Una fiesta de locos
Si yo fuera el psiquiatra de Pedro Sánchez, le tumbaría en el diván y le obligaría a repasar los momentos estelares del pasado 12 de octubre. En primer lugar, los abucheos. Hubo muchos. Más que nunca. En tres momentos distintos. Hasta la prensa más de su cuerda se vio obligada a reseñar esa circunstancia en sus portadas del día siguiente. El hecho patológico no estuvo en los gritos. Increpar a un político desnortado en un desfile (o a un futbolista indolente en un campo de fútbol) suele ser un desahogo saludable. Lo insano fue el comentario con que el abucheado se sacudió el polvo de la solapa cuando le preguntaron cómo le había sentado la pitada. «No podía ser menos que González o Zapatero», respondió.
La respuesta incluye una falsedad y un delirio. A González nunca le pitaron en un desfile militar y Zapatero fue quien apretó el botón de centrifugado durante el debate nacional en el seno de su partido. Hubiera sido ilógico que las personas que acuden voluntariamente a un acto de homenaje a los símbolos de la unidad de España (la bandera, el rey, las fuerzas armadas) aplaudieran a rabiar a un presidente que acababa de decir que la nación era un concepto discutido y discutible y que le había dado carta blanca al parlamento catalán para que estructurara a su antojo la vinculación de Cataluña con España.
Aquellos reproches a Zapatero no fueron un timbre de honor en su carrera política. Pero Sánchez, al equipararlos con los suyos, cree que sí. De ahí lo del delirio. Solo la enajenación mental de alguien gravemente afectado por el mal de altura puede convertir en motivo de orgullo unos gritos que a cualquier otra persona en sus cabales le hubieran producido bochorno. Ese mecanismo subliminal de alteración de la realidad que convierte en bueno lo que no lo es demuestra que el presidente no sabe lo que dice. Solo le faltó susurrarle a Carmen Calvo al oído: ladran, luego cabalgamos. A su juicio, los únicos que van en dirección equivocada son sus detractores.
Tras los abucheos vino el incidente del besamanos. No creo que colocarse al lado del rey para recibir junto a él la adhesión de los invitados fuera un gesto premeditado. No es tan tonto como para eso. Estaba claro que antes o después los servicios de protocolo le apartarían de allí y que ese hecho se convertiría, como así fue, en motivo de befa. Tampoco creo que sea verdad la excusa de la foto. ¿Qué foto? Nunca se ha hecho una foto de grupo en ese momento del acto en el que es la familia real quien ocupa el centro del escenario. Lo que el incidente pone de manifiesto, a mi juicio, es que a Sánchez el deleite del poder le nubla la vista.

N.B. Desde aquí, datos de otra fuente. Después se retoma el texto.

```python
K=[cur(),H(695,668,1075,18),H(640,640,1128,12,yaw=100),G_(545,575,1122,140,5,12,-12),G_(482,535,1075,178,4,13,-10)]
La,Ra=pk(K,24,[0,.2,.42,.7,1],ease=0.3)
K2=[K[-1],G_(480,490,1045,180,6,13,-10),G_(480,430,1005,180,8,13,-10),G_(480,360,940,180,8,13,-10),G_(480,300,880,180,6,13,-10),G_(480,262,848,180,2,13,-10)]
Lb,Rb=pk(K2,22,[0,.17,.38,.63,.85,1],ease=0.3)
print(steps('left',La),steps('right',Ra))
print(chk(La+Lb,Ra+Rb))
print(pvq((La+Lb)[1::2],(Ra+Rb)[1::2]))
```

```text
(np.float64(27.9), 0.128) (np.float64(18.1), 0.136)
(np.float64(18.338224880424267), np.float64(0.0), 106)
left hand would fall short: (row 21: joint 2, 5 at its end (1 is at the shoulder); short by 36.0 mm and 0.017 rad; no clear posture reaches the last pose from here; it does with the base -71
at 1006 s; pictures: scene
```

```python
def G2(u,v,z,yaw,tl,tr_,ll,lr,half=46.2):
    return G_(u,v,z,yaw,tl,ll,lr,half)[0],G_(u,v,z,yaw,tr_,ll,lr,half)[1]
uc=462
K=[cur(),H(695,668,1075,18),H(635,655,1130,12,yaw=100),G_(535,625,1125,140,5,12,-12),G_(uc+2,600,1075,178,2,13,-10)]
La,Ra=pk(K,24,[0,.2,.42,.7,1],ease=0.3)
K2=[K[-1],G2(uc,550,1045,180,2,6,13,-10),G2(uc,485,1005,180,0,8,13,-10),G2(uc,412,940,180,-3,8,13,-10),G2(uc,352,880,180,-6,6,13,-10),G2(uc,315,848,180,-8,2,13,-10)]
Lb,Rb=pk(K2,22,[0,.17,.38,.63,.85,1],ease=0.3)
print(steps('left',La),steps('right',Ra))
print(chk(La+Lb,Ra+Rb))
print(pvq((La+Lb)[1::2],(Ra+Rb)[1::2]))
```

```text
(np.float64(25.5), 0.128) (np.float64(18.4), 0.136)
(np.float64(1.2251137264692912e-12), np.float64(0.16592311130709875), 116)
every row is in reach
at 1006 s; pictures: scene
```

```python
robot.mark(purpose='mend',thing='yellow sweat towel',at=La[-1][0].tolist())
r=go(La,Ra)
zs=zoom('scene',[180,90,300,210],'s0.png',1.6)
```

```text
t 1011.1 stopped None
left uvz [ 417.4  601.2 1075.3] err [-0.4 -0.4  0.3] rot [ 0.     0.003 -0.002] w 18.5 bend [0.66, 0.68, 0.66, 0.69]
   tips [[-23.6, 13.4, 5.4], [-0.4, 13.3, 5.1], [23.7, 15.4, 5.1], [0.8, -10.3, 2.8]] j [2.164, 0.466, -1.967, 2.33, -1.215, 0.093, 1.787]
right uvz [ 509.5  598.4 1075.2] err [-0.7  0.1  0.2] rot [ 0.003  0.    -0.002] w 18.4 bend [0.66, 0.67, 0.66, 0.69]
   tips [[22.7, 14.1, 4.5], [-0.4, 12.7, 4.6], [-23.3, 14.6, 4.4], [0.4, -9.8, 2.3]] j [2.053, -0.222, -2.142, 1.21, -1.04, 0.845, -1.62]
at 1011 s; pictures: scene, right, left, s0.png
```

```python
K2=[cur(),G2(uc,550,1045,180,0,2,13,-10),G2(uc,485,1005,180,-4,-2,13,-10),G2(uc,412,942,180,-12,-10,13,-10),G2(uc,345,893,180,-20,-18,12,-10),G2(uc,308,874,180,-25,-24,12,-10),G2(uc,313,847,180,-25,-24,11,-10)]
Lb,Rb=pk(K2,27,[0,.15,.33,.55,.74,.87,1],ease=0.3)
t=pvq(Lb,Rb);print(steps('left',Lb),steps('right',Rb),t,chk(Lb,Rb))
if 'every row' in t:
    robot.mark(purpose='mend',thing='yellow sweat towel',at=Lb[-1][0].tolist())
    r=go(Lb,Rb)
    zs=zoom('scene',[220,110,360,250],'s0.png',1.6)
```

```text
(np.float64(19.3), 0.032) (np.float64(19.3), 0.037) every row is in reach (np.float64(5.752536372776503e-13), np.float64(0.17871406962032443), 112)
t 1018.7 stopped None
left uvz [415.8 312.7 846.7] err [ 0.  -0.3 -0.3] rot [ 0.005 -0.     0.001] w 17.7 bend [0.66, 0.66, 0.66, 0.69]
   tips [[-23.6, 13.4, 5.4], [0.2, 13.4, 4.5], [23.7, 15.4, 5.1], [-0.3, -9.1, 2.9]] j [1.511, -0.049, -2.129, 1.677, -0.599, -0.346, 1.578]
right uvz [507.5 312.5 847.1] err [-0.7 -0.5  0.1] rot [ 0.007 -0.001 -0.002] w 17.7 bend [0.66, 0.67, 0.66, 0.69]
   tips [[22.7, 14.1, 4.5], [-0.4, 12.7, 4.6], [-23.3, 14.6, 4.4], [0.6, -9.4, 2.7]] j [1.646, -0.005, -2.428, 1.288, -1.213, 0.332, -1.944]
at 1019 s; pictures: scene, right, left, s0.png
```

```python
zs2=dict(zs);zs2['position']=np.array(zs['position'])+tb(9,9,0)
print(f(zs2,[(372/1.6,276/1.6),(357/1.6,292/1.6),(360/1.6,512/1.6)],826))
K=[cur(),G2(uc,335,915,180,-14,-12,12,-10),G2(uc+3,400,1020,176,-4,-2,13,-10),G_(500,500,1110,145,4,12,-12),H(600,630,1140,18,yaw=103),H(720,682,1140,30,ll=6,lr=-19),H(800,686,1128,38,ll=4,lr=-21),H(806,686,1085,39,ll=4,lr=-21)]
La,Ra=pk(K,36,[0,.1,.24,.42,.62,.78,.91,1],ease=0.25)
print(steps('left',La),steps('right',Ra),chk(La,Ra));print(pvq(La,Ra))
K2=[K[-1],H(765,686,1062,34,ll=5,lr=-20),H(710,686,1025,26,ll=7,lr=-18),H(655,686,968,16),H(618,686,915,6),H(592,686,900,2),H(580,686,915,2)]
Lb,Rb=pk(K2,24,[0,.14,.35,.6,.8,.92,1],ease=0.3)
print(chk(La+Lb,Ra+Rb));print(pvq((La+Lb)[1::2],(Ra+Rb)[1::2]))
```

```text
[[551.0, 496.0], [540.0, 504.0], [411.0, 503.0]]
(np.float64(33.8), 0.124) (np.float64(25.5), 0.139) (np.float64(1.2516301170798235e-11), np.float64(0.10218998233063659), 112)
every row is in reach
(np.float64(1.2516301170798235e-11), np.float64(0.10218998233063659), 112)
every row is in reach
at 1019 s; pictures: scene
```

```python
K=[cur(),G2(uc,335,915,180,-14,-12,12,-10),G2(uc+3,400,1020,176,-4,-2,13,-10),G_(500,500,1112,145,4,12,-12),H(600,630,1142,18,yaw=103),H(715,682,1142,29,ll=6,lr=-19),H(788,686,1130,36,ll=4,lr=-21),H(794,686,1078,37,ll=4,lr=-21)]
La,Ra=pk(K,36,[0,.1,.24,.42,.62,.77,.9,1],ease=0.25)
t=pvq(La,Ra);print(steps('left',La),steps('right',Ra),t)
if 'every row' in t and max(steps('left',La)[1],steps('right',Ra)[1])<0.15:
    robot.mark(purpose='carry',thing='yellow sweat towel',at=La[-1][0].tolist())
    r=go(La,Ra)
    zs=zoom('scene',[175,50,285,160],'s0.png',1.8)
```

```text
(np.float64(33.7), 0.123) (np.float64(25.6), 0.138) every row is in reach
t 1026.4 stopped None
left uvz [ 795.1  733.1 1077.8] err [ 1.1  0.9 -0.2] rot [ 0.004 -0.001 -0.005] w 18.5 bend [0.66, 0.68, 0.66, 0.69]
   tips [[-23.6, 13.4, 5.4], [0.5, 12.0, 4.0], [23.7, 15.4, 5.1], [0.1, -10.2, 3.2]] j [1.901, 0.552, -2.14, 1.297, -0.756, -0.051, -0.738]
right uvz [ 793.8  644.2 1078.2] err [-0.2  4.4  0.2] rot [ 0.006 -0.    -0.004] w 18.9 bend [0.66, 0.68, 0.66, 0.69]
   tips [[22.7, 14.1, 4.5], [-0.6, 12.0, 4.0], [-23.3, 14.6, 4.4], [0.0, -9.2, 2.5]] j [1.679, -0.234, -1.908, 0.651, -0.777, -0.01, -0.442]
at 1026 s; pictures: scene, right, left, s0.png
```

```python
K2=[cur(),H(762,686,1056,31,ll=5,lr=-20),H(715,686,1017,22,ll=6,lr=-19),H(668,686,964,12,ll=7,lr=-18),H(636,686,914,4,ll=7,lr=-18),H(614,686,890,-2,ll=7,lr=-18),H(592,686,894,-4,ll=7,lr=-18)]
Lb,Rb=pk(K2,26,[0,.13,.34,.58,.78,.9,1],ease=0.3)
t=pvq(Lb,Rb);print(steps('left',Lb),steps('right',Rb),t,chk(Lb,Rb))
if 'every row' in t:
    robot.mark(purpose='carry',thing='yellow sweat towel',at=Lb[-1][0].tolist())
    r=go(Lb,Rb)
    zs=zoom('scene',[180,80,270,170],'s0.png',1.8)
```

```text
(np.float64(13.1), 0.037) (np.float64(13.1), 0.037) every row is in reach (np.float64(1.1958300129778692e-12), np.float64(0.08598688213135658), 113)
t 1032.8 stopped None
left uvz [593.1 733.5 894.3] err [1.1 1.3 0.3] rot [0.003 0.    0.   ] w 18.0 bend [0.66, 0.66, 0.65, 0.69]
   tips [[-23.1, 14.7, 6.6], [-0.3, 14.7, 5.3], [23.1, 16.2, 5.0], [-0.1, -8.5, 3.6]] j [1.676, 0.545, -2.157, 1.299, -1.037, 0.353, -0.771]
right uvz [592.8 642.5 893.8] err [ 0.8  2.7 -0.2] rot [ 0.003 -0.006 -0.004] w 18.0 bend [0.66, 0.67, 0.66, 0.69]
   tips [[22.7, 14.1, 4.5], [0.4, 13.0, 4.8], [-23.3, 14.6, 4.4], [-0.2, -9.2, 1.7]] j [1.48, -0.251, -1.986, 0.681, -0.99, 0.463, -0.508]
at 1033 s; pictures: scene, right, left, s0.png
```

Después del Falcon, de los continuos viajes al extranjero, de las fotos al lado de Trump o de los fines de semana en Quintos de Mora su cabeza ya no entiende que haya circunstancias en las que su papel de macho alfa de la política española pueda quedar relegado a un segundo plano. Le gustan tanto los privilegios que lleva asociados la condición presidencial, y se ha acostumbrado a disfrutar de ellos tan increíblemente deprisa, que no concibe otro rol que no sea el de prima donna en cada una de las circunstancias que le toca vivir. El subconsciente le gastó una mala pasada al sugerirle instintivamente que su lado estaba al lado del rey.
La tercera consideración psiquiátrica de lo que pasó en la fiesta del 12 de octubre nos lleva a la cuestión de fondo. Sánchez está convencido de que lo mejor que le puede pasar a España es que él siga siendo presidente del Gobierno todo lo posible y para lograrlo necesita que sus socios le apoyen. En ese sentido, según dijo en los corrillos, las cosas van bien. Espera que todos voten a favor de los presupuestos generales del Estado y que le den la estabilidad necesaria para agotar la legislatura. ¿Será verdad lo que dice Sánchez? Si algún periodista hubiera tratado de corroborarlo recabando el testimonio directo de los propios interesados, habría pinchado en hueso. Ninguno de ellos estaba allí.
¿No es paradójico? Los socios que tienen que hacer posible lo que Sánchez considera bueno para España son los únicos que se niegan a ir a la celebración de la fiesta común de todos los españoles. Ni Podemos, ni PNV, ni ERC ni PDeCat creen en la indivisibilidad de la soberanía nacional. Y, sin embargo, ellos son los apoyos en los que el presidente del Gobierno funda la defensa del interés general del pueblo soberano. Dice el refrán: dime con quién andas y te diré quién eres. ¿Y él cree que vamos a votar a alguien así? Si lo hacemos no creo que haya en el mundo un solo psiquiatra que nos entienda.